Rasulullah saw melakukan hal ini setiap hari sampai beliau wafat. Setelah wafatnya Rasulullah saw praktis tidak ada lagi orang yang membawakan
makanan setiap pagi kepada pengemis Yahudi buta itu. Suatu hari Abubakar berkunjung ke rumah anaknya Aisyah, yang tidak lain tidak
bukan merupakan istri Rasulullah. Ia bertanya kepada anaknya itu, “Anakku, adakah
kebiasaan Rasulullah yang belum aku kerjakan?”
Aisyah menjawab, “Wahai ayah, engkau adalah seorang ahli sunnah dan hampir
tidak ada satu kebiasaannya pun yang belum ayah lakukan kecuali satu saja.”
“Apakah Itu?” tanya Abubakar penasaran. Ia kaget juga karena merasa sudah
mengetahui bagaimana kebiasaan Rasulullah semasa hidupnya.
“Setiap pagi Rasulullah selalu pergi ke ujung pasar dengan membawakan makanan
untuk seorang pengemis Yahudi buta yang ada di sana,” kata Aisyah.
Keesokan harinya Abubakar RA pergi ke pasar dengan membawa makanan untuk
diberikan kepada pengemis itu. Abubakar mendatangi pengemis itu lalu memberikan
makanan itu kepadanya. Ketika Abubakar mulai menyuapinya, si pengemis marah
sambil menghardik, “Siapakah kamu ?”
Abubakar menjawab, “Aku orang yang biasa.”

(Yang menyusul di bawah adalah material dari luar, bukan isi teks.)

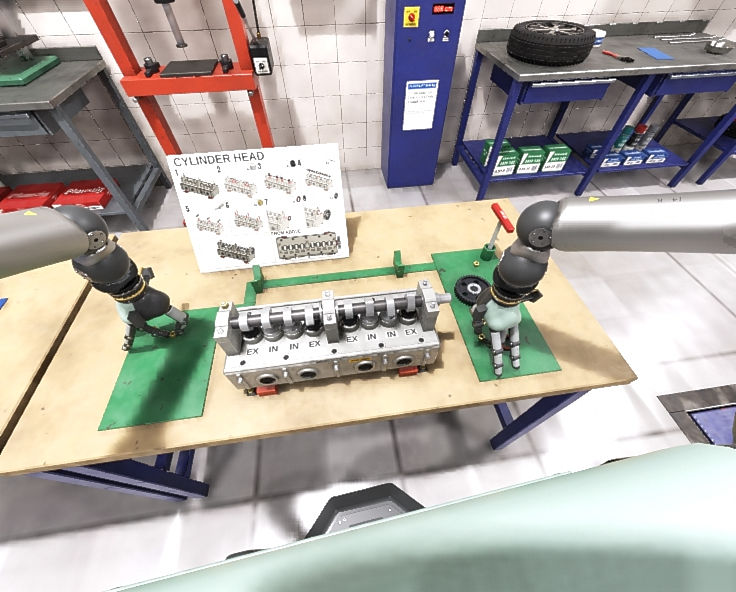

“Bukan! Engkau bukan ora ng yang biasa mendatangiku,” bantah si pengemis buta
itu dengan ketus.
“Apabila ia datang kepadaku tidak susah tangan ini memegang dan tidak susah
mulut ini mengunyah. Orang yang biasa mendatangiku itu selalu menyuapiku, tapi
terlebih dahulu dihaluskannya makanan tersebut setelah itu ia berikan padaku.”
Abubakar tidak dapat menahan air matanya, ia menangis sambil berkata kepada
pengemis itu, “Aku memang bukan orang yang biasa datang padamu. Aku adalah
salah seorang dari sahabatnya. Orang yang mulia itu telah tiada. Ia adalah
Muhammad Rasulullah saw.”
Seketika itu juga kaget pengemis itu. Ia pun menangis mendengar penjelasan
Abubakar, dan kemudian berkata, “Benarkah demikian? Selama ini aku selalu
menghinanya, memfitnahnya, ia tidak pernah memarahiku sedikitpun. Ia
mendatangiku dengan membawa makanan setiap pagi, ia begitu mulia…. “
Pengemis Yahudi buta tersebut akhirnya bersyahadat dihadapan Abubakar saat itu
juga dan sejak hari itu menjadi Muslim.
Belajar mengenai aqidah dan akhlak memanglah sangat
penting, bahkan dari bangku SD, SMP. dan SMA kita sudah diberikan banyak teori
yang seharusnya dapat dipraktekan dalam kehidupan sehari-hari. Ketika amarah
memuncak seringkali kita lepas kontrol emosi yang akhirnya kata-kata yang tidak
layak itu keluar dari mulut kita. Bukankah seharusnya kata-kata baiklah yang
hanya boleh muncul dari mulut kita? Bahkan Allah pun hanya akan mengabulkan doa
yang baik dari hambanya. Kita juga harus dapat membedakan dengan siapa kita
berbicara baik itu dengan teman, dengan sudara, dengan orang tua dengan guru
atau dengan siapapun. Sebesar apapun rasa benci yang kita miliki harusnya kita
bisa menahannya dan mendoakannya agar dibukakan hatinya oleh Allah, jika itu
tetap tidak membuat sadar sebaiknya kita tegur namun tetap dengan perbuatan dan
perkataan yang baik bukan dengan cara-cara yang tidak baik.. Semoga kita semua
dapat mengambil pelajaran dari kisah di atas dan kita senantiasa berupaya menjadi insan-insan pecinta kebaikan dimanapun berada.